Recalling that she gave birth to a baby boy on that fateful day, she said: “Initially, I thought it was worms that were trying to come out of my body. I did not believe that it was a baby. That was what I told the middle age woman when she came to assist me at the hospital after praying for me and helping to examine and encourage me.
“I was in deep pains, so I ignored her advice that I should push. I later became unconscious for about 27 minutes. When I regained consciousness, I heard the cry of a baby. I was surprised and confused seeing my baby. I couldn’t believe my eyes. But I thank God for my life and that of my baby.”
Her husband, Isaac, told our correspondent on the phone that he and Gloria had been together as husband and wife for about 12 years.

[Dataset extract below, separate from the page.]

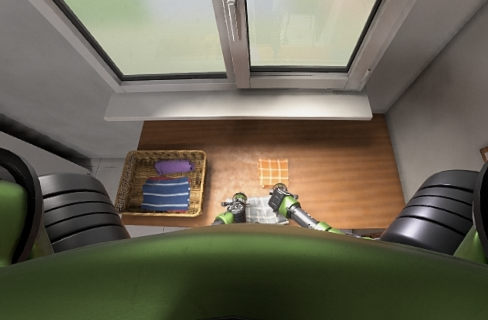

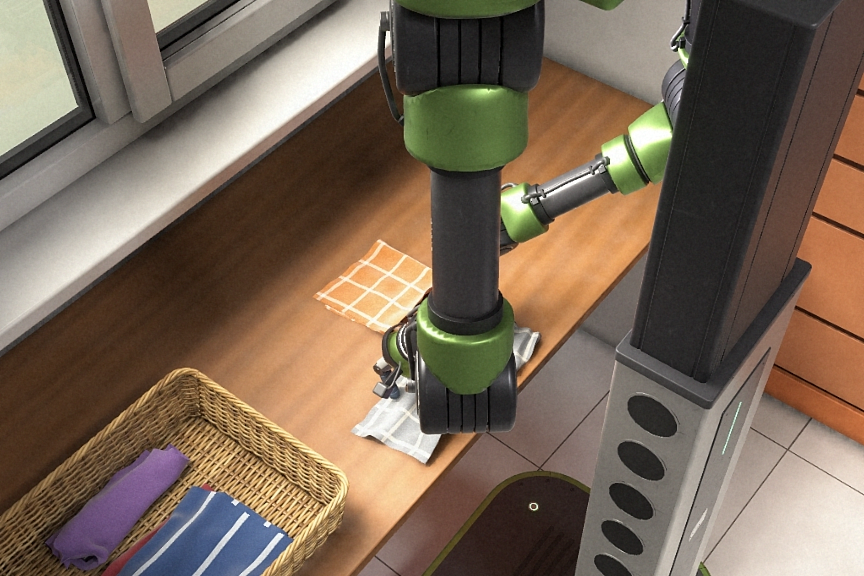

He said: “We met in the collage and dated for about three years before we tied the nuptials knot and decided to throw away the birth control pills. It felt so incredible daring to do so particularly because both of us were young and we were both just graduating from the school.
“We knew it might take a few months to get pregnant and we figured it was best to start early. Little did we know that it would take much longer than a few months.
“I can’t even tell you how many tests we ran during the period. But thank God it finally came after 12 years.
“Within the waiting period, a lot of people told me stories. Some even suggested that I should quit the marriage for a fresh one. But today, God has answered my prayers. So I thank God, and that is all I can say.”